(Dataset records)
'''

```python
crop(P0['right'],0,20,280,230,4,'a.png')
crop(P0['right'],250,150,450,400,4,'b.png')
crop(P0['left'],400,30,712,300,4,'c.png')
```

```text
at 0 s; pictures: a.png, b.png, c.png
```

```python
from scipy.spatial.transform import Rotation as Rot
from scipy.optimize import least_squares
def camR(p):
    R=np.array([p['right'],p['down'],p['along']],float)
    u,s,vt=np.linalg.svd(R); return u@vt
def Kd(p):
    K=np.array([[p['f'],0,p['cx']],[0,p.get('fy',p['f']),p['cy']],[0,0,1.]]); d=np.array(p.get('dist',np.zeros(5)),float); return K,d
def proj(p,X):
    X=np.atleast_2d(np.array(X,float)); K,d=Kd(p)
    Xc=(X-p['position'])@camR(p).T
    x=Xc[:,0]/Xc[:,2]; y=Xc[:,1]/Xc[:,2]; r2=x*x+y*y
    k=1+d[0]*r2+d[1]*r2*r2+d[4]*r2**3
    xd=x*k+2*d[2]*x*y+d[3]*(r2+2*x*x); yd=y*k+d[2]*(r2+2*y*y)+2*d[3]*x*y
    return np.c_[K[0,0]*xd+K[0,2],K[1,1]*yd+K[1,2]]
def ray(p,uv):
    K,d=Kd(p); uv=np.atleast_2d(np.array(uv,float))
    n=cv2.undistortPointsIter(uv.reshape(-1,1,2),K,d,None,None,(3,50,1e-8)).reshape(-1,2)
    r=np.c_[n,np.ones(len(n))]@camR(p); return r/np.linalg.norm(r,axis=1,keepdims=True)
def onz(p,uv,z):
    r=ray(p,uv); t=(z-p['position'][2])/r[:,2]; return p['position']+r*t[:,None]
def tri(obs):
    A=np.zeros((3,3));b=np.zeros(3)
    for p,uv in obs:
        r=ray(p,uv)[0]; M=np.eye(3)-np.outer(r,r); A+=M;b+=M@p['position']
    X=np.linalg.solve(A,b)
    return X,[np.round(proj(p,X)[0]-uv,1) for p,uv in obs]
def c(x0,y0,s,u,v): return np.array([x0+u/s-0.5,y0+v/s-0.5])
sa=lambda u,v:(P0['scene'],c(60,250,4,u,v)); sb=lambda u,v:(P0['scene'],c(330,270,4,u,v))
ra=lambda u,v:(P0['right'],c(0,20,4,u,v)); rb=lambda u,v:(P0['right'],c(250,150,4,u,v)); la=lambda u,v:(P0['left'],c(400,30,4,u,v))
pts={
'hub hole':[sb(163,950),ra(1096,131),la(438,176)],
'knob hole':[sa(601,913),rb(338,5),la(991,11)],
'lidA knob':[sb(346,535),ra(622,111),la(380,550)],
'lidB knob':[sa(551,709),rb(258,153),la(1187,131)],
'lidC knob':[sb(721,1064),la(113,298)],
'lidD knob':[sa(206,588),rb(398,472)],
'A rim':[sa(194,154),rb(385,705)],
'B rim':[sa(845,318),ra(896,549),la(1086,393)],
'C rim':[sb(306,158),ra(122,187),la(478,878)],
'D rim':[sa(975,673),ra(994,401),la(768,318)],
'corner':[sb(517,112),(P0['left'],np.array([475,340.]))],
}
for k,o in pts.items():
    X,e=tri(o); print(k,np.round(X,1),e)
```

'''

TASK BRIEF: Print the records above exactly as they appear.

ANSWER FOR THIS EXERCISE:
```python
crop(P0['right'],0,20,280,230,4,'a.png')
crop(P0['right'],250,150,450,400,4,'b.png')
crop(P0['left'],400,30,712,300,4,'c.png')
```

```text
at 0 s; pictures: a.png, b.png, c.png
```

```python
from scipy.spatial.transform import Rotation as Rot
from scipy.optimize import least_squares
def camR(p):
    R=np.array([p['right'],p['down'],p['along']],float)
    u,s,vt=np.linalg.svd(R); return u@vt
def Kd(p):
    K=np.array([[p['f'],0,p['cx']],[0,p.get('fy',p['f']),p['cy']],[0,0,1.]]); d=np.array(p.get('dist',np.zeros(5)),float); return K,d
def proj(p,X):
    X=np.atleast_2d(np.array(X,float)); K,d=Kd(p)
    Xc=(X-p['position'])@camR(p).T
    x=Xc[:,0]/Xc[:,2]; y=Xc[:,1]/Xc[:,2]; r2=x*x+y*y
    k=1+d[0]*r2+d[1]*r2*r2+d[4]*r2**3
    xd=x*k+2*d[2]*x*y+d[3]*(r2+2*x*x); yd=y*k+d[2]*(r2+2*y*y)+2*d[3]*x*y
    return np.c_[K[0,0]*xd+K[0,2],K[1,1]*yd+K[1,2]]
def ray(p,uv):
    K,d=Kd(p); uv=np.atleast_2d(np.array(uv,float))
    n=cv2.undistortPointsIter(uv.reshape(-1,1,2),K,d,None,None,(3,50,1e-8)).reshape(-1,2)
    r=np.c_[n,np.ones(len(n))]@camR(p); return r/np.linalg.norm(r,axis=1,keepdims=True)
def onz(p,uv,z):
    r=ray(p,uv); t=(z-p['position'][2])/r[:,2]; return p['position']+r*t[:,None]
def tri(obs):
    A=np.zeros((3,3));b=np.zeros(3)
    for p,uv in obs:
        r=ray(p,uv)[0]; M=np.eye(3)-np.outer(r,r); A+=M;b+=M@p['position']
    X=np.linalg.solve(A,b)
    return X,[np.round(proj(p,X)[0]-uv,1) for p,uv in obs]
def c(x0,y0,s,u,v): return np.array([x0+u/s-0.5,y0+v/s-0.5])
sa=lambda u,v:(P0['scene'],c(60,250,4,u,v)); sb=lambda u,v:(P0['scene'],c(330,270,4,u,v))
ra=lambda u,v:(P0['right'],c(0,20,4,u,v)); rb=lambda u,v:(P0['right'],c(250,150,4,u,v)); la=lambda u,v:(P0['left'],c(400,30,4,u,v))
pts={
'hub hole':[sb(163,950),ra(1096,131),la(438,176)],
'knob hole':[sa(601,913),rb(338,5),la(991,11)],
'lidA knob':[sb(346,535),ra(622,111),la(380,550)],
'lidB knob':[sa(551,709),rb(258,153),la(1187,131)],
'lidC knob':[sb(721,1064),la(113,298)],
'lidD knob':[sa(206,588),rb(398,472)],
'A rim':[sa(194,154),rb(385,705)],
'B rim':[sa(845,318),ra(896,549),la(1086,393)],
'C rim':[sb(306,158),ra(122,187),la(478,878)],
'D rim':[sa(975,673),ra(994,401),la(768,318)],
'corner':[sb(517,112),(P0['left'],np.array([475,340.]))],
}
for k,o in pts.items():
    X,e=tri(o); print(k,np.round(X,1),e)
```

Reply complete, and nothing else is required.